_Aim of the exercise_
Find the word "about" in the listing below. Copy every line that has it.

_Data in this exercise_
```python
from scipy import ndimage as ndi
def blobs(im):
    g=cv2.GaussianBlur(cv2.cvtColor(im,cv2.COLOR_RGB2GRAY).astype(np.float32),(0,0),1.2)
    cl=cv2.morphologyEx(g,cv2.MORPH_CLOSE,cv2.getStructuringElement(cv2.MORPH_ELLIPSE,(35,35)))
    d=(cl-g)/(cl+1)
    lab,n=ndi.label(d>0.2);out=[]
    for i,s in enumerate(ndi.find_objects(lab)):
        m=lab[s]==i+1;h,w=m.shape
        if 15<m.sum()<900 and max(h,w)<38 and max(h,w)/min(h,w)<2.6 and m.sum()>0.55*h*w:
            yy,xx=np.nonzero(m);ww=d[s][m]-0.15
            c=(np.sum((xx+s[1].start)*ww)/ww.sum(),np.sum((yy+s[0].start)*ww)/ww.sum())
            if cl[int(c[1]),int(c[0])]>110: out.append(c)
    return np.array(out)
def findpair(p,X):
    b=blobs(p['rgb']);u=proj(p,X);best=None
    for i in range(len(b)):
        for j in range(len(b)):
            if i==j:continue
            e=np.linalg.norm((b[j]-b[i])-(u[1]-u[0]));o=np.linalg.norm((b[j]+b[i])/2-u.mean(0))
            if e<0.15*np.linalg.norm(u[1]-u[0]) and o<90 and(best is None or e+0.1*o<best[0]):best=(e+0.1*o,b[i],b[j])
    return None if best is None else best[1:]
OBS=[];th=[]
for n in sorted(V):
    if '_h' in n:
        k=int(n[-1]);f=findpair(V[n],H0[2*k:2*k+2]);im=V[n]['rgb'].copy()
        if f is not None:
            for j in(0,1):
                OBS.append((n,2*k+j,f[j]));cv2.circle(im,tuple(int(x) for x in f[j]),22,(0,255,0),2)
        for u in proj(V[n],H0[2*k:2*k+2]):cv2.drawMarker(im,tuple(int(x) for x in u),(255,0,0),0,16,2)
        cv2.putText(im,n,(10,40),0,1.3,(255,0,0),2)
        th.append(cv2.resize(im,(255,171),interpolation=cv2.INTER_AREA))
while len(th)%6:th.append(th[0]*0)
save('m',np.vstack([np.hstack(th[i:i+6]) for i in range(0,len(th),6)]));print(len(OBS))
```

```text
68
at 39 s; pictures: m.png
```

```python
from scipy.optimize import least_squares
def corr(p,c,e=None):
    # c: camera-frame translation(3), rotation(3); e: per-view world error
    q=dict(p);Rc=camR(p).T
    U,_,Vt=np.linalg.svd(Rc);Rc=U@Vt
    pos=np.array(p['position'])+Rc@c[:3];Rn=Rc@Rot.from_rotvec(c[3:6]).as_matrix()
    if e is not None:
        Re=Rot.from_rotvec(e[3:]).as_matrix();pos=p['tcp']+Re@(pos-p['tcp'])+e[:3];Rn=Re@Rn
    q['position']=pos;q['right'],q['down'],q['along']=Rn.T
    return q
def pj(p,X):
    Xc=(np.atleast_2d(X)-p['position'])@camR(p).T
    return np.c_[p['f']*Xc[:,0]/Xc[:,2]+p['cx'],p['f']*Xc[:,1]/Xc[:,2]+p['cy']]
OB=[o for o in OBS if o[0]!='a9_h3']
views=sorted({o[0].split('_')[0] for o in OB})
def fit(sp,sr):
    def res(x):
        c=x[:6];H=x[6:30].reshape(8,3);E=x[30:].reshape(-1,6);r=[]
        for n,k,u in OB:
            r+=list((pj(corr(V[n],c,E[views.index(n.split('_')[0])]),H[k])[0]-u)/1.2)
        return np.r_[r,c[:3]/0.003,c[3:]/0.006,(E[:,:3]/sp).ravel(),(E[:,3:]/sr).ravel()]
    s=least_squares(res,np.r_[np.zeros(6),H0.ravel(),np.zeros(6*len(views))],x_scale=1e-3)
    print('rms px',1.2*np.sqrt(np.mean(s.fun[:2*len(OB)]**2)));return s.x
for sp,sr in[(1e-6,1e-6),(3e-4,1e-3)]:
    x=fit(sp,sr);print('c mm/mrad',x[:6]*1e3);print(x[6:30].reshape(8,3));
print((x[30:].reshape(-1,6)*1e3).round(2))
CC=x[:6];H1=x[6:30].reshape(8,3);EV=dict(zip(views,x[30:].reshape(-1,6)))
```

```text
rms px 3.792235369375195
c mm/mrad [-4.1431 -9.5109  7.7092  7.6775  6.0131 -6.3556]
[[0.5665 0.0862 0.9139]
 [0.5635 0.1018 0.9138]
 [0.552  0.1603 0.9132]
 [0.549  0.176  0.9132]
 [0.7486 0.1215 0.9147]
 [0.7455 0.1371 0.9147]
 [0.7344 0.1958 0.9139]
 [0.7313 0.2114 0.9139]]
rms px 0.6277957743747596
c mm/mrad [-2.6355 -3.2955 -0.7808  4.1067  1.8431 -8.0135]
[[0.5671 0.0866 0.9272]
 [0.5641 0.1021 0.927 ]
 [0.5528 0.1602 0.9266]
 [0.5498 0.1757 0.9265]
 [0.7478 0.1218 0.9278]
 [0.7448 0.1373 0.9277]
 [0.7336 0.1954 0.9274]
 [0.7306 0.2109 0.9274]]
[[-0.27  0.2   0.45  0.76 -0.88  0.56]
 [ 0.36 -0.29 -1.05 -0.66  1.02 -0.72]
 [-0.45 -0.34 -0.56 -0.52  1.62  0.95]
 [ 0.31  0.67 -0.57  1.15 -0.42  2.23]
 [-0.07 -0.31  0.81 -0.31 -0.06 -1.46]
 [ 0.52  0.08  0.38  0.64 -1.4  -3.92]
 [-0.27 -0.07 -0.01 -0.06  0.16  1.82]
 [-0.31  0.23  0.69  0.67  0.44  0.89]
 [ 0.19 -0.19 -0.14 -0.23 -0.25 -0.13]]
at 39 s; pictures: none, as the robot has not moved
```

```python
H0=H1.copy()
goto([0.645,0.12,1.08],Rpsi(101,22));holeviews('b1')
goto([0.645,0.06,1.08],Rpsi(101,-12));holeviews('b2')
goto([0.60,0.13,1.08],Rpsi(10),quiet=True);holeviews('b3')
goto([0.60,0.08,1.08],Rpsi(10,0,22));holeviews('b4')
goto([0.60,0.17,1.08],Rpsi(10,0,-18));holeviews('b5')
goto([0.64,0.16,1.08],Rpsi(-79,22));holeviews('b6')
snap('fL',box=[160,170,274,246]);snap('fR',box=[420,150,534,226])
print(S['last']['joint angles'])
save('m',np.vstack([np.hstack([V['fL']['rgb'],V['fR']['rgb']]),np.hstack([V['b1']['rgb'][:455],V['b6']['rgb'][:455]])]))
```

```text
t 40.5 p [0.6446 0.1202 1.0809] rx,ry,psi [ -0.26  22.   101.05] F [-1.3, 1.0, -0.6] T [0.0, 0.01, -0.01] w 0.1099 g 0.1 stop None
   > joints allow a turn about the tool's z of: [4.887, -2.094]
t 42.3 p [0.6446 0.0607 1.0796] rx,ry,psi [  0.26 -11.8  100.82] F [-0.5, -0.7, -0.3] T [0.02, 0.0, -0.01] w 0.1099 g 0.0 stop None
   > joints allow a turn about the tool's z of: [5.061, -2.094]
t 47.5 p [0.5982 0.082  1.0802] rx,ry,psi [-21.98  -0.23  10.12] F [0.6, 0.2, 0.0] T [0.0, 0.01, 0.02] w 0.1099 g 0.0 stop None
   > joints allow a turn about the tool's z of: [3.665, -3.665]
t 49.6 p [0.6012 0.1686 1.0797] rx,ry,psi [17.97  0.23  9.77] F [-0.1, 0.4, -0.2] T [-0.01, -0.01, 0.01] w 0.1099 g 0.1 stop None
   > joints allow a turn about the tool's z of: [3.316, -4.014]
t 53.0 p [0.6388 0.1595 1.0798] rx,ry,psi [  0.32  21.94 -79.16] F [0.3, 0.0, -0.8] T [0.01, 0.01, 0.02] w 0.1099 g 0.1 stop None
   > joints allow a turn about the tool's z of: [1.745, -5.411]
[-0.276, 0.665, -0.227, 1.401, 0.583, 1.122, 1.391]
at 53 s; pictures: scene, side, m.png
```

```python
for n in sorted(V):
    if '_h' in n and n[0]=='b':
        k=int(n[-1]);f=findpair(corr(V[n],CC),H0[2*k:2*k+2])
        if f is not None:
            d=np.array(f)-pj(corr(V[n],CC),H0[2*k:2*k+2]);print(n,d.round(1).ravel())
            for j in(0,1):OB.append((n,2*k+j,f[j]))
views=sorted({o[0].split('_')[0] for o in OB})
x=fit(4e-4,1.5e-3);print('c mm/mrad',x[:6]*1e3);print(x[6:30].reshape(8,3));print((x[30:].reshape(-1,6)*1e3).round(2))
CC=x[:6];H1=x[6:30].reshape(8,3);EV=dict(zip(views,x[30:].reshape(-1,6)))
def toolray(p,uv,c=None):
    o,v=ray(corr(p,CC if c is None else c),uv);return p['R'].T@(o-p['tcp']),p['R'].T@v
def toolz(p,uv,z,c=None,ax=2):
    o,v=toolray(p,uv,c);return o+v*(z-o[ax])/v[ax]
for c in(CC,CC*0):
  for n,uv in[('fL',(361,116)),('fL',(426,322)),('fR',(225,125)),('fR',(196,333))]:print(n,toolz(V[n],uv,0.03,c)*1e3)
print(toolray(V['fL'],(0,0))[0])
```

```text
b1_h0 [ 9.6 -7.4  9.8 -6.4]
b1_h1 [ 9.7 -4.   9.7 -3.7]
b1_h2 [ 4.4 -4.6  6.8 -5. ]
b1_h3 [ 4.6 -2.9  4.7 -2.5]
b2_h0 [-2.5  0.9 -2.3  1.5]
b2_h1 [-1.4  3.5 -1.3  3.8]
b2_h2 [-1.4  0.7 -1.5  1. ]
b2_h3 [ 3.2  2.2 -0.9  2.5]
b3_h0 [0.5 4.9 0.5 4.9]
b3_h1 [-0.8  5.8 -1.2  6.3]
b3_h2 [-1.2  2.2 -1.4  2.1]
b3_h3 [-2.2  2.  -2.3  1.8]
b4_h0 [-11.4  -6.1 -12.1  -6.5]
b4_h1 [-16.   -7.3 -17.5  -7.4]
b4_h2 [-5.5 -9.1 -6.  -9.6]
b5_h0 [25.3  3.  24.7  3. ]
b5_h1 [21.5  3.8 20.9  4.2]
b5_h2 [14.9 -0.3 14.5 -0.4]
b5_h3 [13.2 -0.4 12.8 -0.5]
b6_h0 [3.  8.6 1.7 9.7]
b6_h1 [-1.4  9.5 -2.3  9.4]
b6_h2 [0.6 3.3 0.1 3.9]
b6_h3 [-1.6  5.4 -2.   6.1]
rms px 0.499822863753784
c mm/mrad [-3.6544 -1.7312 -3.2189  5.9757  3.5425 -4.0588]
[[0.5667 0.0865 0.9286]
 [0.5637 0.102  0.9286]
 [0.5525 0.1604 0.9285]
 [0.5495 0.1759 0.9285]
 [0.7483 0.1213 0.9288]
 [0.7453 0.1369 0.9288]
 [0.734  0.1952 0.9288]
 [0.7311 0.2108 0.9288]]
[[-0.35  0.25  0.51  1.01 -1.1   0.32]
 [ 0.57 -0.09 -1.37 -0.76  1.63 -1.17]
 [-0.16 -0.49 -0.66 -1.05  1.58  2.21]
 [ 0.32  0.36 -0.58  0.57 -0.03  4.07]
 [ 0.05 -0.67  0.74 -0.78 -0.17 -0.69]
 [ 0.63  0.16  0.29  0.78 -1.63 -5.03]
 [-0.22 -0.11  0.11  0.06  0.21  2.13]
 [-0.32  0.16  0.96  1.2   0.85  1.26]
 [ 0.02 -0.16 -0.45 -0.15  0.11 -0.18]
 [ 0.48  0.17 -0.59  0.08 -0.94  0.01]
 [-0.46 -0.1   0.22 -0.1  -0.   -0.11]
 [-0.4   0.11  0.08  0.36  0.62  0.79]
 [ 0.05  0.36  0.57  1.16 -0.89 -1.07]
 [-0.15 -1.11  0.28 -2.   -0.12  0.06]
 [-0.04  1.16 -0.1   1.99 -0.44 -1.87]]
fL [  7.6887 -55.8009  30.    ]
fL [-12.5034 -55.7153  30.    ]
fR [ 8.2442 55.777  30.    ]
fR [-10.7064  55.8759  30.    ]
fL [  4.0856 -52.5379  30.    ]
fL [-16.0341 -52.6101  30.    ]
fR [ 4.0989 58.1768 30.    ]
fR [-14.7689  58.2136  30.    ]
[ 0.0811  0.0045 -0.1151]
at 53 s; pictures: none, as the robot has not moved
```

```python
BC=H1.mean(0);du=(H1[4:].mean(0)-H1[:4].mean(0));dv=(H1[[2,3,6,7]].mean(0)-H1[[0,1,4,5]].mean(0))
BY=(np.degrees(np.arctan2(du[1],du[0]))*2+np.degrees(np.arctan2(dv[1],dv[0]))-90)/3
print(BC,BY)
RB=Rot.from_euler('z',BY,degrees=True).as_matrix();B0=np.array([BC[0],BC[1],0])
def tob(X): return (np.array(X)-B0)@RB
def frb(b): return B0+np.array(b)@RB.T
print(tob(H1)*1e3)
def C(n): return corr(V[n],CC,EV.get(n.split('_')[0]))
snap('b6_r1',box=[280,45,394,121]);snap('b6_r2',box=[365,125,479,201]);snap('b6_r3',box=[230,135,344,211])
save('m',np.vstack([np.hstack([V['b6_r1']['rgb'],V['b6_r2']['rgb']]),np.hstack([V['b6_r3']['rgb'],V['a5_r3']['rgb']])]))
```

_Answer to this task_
   > joints allow a turn about the tool's z of: [4.887, -2.094]
   > joints allow a turn about the tool's z of: [5.061, -2.094]
   > joints allow a turn about the tool's z of: [3.665, -3.665]
   > joints allow a turn about the tool's z of: [3.316, -4.014]
   > joints allow a turn about the tool's z of: [1.745, -5.411]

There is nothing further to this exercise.